6 Temmuz 2005 Çarşamba

Istanbul'un sembolü Sultanahmet'tir

Dünyaca ünlü mimarları bir araya getiren Uluslararası Mimarlık Kongresi'nde İstanbul'un sembolü gündeme geldi. İstanbul Büyükşehir Belediye Başkanı Kadir Topbaş, Dünya Mimarlar Birliği Başkanı Jaime Lerner ve ABD'li ünlü mimar Peter Eisenman; bu konuyu tartıştı.

İstanbul'un bütün olarak eşi ve benzeri olmayan eser olduğunu ifade eden Lerner, bu tarihin tek bir yapıya hapsedilemeyeceğini belirtti. Geçen yıl Venedik Bienali'nde 'Yaşam Boyu Başarı Ödülü' alan Eisenman ise, "Ayasofya dememi bekliyorsunuz; ama bence Sultanahmet." diye konuştu. Başkan Topbaş, eski düşüncesinde ısrar ederek yeni bir sembole ihtiyaç olduğunu belirtti. Kongreye katılan diğer mimarların tercihi ise Ayasofya oldu. Geçtiğimiz aylarda da semazen ve Fatih heykeli önerileri kamuoyunda yankı bulmuştu.

İstanbul'un bir bütün olarak eşi benzeri olmayan bir eser olduğunu, bir tek yapıyla bu kentin anlatılamayacağını belirten Lerner, "Buraya gelmek için birçok mimari sebep var, tek bir yapı aramaya gerek yok. İstanbul, kimliğiyle öne çıkmalı, kültürel mirasını göstermeli. Biz bu toplantıyla gözümüzü size çevirdik ve Kadir Bey'e güveniyoruz. Şehre hakkını verin." dedi.
Ayasofya'nın ve Sultanahmet Camii'nin şehrin sembolü olabileceğini söyleyen Eisenman, "Sultanahmet aklın sınırlarını zorluyor. İstanbul dünyaya açılmalı, kendini göstermeli; ama bunun için yeni bir yapıya ihtiyacı olduğunu sanmıyorum. Eksiklik sosyal ve ekonomik konularda öne çıkıyor. İstanbul'un yeniden, modern yüzüyle keşfedilmesi için geçmişten gelen birikimini sunmalı önce." şeklinde konuştu.

'İstanbul'un bir sembole ihtiyacı var mı, İstanbul denilince aklınıza hangi yapı geliyor?' sorusunu kongreye katılan ünlü mimarlara da sorduk.

Fransız mimar Odile Decq: İstanbul'un karışıklığı, gezerken nerelere gidileceğinin bir anda kestirilememesi heyecan verici. Sakın dışarıdan alacağınız projeler ile Mimar Sinan'ın şehrine, İstanbul'un ruhuna zarar vermeyin.
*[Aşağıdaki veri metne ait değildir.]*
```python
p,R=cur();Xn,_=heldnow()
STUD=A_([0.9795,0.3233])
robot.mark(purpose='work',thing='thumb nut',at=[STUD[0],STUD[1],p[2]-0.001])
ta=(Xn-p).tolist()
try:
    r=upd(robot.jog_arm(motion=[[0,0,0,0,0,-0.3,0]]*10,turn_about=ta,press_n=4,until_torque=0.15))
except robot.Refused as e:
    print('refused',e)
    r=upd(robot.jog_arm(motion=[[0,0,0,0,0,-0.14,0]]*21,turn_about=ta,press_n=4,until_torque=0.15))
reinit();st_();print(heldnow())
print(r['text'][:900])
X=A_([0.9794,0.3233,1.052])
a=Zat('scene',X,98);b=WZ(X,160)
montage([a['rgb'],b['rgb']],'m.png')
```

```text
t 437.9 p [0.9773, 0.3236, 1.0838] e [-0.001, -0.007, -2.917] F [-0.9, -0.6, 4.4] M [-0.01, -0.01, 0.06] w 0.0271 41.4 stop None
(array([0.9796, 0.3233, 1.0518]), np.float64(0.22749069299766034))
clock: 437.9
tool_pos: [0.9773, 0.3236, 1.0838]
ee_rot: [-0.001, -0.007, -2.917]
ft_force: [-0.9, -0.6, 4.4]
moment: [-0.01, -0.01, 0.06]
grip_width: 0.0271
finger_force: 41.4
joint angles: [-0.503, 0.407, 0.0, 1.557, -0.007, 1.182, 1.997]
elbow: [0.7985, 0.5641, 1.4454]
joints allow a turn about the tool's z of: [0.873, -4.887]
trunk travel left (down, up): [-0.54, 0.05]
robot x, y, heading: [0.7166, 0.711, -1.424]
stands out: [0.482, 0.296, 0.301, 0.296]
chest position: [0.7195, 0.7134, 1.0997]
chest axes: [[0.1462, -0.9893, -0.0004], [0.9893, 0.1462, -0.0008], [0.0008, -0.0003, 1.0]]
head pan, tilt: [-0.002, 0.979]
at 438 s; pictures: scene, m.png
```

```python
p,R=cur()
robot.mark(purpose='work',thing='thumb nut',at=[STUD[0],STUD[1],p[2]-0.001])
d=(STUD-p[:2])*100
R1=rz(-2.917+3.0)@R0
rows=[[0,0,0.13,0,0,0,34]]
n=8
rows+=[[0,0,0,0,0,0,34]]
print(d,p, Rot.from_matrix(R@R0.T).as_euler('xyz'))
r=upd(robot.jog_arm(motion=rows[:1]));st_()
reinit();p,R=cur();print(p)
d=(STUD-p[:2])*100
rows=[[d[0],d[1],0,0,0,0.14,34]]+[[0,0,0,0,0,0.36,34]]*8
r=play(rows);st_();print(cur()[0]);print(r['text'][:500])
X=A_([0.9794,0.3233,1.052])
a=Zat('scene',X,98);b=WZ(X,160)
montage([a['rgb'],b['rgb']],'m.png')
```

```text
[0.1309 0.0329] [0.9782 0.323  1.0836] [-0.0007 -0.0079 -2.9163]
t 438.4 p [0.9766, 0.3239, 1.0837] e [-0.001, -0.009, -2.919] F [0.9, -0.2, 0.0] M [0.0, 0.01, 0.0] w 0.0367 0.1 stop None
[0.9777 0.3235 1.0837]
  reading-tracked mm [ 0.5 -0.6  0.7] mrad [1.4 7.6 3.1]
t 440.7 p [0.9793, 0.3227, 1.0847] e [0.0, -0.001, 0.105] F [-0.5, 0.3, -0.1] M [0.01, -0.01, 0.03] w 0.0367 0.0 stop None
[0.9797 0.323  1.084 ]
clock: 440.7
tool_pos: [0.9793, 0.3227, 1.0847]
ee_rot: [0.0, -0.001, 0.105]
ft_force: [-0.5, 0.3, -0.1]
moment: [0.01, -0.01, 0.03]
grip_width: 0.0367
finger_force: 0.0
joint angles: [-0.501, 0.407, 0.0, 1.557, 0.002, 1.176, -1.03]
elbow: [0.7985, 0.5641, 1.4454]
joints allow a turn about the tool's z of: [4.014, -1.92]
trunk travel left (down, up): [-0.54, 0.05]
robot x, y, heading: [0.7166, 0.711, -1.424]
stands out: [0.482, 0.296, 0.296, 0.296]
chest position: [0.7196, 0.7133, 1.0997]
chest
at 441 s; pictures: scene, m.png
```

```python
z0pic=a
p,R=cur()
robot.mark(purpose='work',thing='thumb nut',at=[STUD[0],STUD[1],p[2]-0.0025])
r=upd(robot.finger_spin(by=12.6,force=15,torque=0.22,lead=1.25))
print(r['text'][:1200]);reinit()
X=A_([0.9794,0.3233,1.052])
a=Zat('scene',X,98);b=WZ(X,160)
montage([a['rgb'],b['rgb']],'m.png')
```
2004 Pritzker Mimarlık Ödülü sahibi Zaha Hadid: Ayasofya ve Sultanahmet geliyor aklıma İstanbul'u düşününce. İstanbul fantastik, sembolü olsun olmasın değişmez bu. Bütün minareler sesleriyle birlikte İstanbul'un simgesi aslında. Başka bir yapıya ihtiyacı yok bu şehrin.

Kongre Başkanı Suha Özkan: Sultanahmet Camii ve Galata Kulesi simgeliyor bu şehri, İstanbul'u diyebiliriz. Ne yapabiliriz, Paris'te Eiffel'in üstüne kule yapmaya kalkamayacağımıza göre.
İngiliz Mimarlar Enstitüsü Başkanı George Ferguson: İstanbul'u düşündüğümde gürültü, taksi şoförleri dışında Ayasofya ve Topkapı Sarayı geliyor aklıma.

Japonya Mimarlar Enstitüsü Başkanı Yoshiaki Ogura: Kültürlerin harmonisi gibi yeni ve eskiyi birleştiren bir yapı düşünülebilir. Tarihî yapılara sözüm yok ama daha fonksiyonel tasarımlar da yapılabilir.

Parsons Bvinkerhoff Avrasya Direktörü Dr. Çetin Gümüşoğlu: İstanbul deyince Boğaz köprülerini düşünüyorum. Popülist politikalarla yaklaşıp Mevlânâ ya da Fatih Sultan Mehmet diyemeyiz.

Bu arada Hindistanlı mimar Charles Korea, Singapurlu mimar Chandra Abeyasinghe, İtalyan mimar Elio Trusiani, İranlı mimar Bahram Shirdel, ABD'li mimar Michael Sorkin de şehrin yeni bir yapıya ihtiyacı olmadığı ve Ayasofya'nın tek başına yeterli olduğu fikrinde birleşti.